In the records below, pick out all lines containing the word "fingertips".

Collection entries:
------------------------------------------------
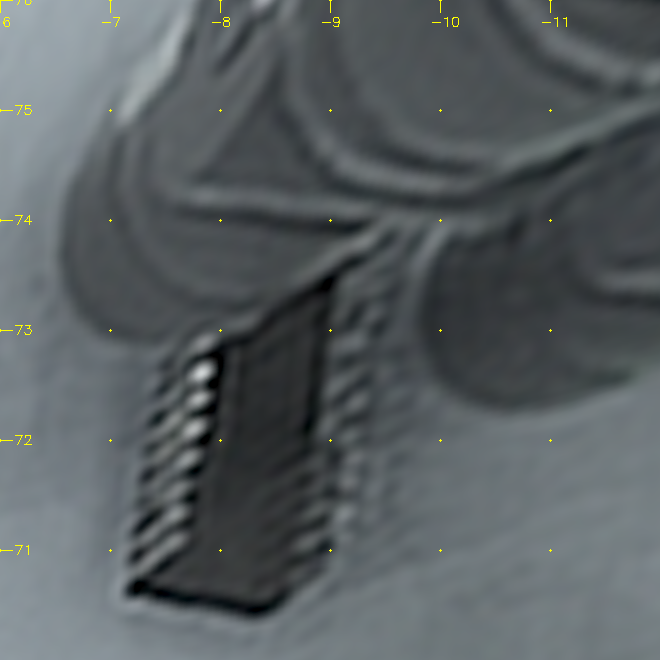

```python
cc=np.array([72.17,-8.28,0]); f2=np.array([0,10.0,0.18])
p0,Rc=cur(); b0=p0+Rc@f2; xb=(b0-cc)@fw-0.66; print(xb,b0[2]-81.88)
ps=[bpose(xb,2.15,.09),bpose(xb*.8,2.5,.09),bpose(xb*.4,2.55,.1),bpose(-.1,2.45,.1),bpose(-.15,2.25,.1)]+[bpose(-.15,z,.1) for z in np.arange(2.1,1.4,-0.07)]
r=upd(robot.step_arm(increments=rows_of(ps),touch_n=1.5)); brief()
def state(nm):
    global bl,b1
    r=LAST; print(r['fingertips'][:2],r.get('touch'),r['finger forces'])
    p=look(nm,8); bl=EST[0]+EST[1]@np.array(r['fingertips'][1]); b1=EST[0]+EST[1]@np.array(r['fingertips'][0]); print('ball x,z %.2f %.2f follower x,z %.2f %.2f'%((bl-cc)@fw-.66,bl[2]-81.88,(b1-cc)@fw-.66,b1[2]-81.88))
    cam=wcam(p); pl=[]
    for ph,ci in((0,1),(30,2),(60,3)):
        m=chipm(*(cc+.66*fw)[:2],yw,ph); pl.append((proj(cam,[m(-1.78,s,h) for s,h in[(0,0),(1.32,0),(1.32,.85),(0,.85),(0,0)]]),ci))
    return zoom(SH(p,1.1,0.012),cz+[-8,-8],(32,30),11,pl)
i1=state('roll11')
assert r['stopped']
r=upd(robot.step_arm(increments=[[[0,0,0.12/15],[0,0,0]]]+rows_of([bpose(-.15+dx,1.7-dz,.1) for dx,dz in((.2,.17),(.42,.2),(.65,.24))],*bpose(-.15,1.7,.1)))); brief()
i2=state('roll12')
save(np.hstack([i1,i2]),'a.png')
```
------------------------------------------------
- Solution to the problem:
    r=LAST; print(r['fingertips'][:2],r.get('touch'),r['finger forces'])
    p=look(nm,8); bl=EST[0]+EST[1]@np.array(r['fingertips'][1]); b1=EST[0]+EST[1]@np.array(r['fingertips'][0]); print('ball x,z %.2f %.2f follower x,z %.2f %.2f'%((bl-cc)@fw-.66,bl[2]-81.88,(b1-cc)@fw-.66,b1[2]-81.88))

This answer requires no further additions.